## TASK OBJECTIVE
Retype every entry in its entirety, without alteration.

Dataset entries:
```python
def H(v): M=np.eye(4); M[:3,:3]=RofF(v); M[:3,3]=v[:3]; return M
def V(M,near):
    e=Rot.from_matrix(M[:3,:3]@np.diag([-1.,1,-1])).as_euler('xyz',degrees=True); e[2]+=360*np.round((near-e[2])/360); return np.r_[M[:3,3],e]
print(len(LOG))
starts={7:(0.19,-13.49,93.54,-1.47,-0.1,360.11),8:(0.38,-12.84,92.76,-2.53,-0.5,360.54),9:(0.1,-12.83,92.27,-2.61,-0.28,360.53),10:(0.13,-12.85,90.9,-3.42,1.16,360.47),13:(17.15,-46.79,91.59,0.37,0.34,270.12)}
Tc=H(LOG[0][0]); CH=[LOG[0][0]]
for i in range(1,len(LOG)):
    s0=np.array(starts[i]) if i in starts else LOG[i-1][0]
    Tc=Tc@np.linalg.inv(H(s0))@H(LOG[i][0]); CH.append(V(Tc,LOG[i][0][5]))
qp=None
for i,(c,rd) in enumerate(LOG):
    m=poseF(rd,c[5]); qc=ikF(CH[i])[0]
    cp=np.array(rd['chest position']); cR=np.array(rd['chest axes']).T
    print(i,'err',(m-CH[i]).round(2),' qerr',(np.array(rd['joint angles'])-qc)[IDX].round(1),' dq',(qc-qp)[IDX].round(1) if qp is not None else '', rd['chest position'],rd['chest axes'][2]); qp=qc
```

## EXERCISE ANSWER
```python
def H(v): M=np.eye(4); M[:3,:3]=RofF(v); M[:3,3]=v[:3]; return M
def V(M,near):
    e=Rot.from_matrix(M[:3,:3]@np.diag([-1.,1,-1])).as_euler('xyz',degrees=True); e[2]+=360*np.round((near-e[2])/360); return np.r_[M[:3,3],e]
print(len(LOG))
starts={7:(0.19,-13.49,93.54,-1.47,-0.1,360.11),8:(0.38,-12.84,92.76,-2.53,-0.5,360.54),9:(0.1,-12.83,92.27,-2.61,-0.28,360.53),10:(0.13,-12.85,90.9,-3.42,1.16,360.47),13:(17.15,-46.79,91.59,0.37,0.34,270.12)}
Tc=H(LOG[0][0]); CH=[LOG[0][0]]
for i in range(1,len(LOG)):
    s0=np.array(starts[i]) if i in starts else LOG[i-1][0]
    Tc=Tc@np.linalg.inv(H(s0))@H(LOG[i][0]); CH.append(V(Tc,LOG[i][0][5]))
qp=None
for i,(c,rd) in enumerate(LOG):
    m=poseF(rd,c[5]); qc=ikF(CH[i])[0]
    cp=np.array(rd['chest position']); cR=np.array(rd['chest axes']).T
    print(i,'err',(m-CH[i]).round(2),' qerr',(np.array(rd['joint angles'])-qc)[IDX].round(1),' dq',(qc-qp)[IDX].round(1) if qp is not None else '', rd['chest position'],rd['chest axes'][2]); qp=qc
```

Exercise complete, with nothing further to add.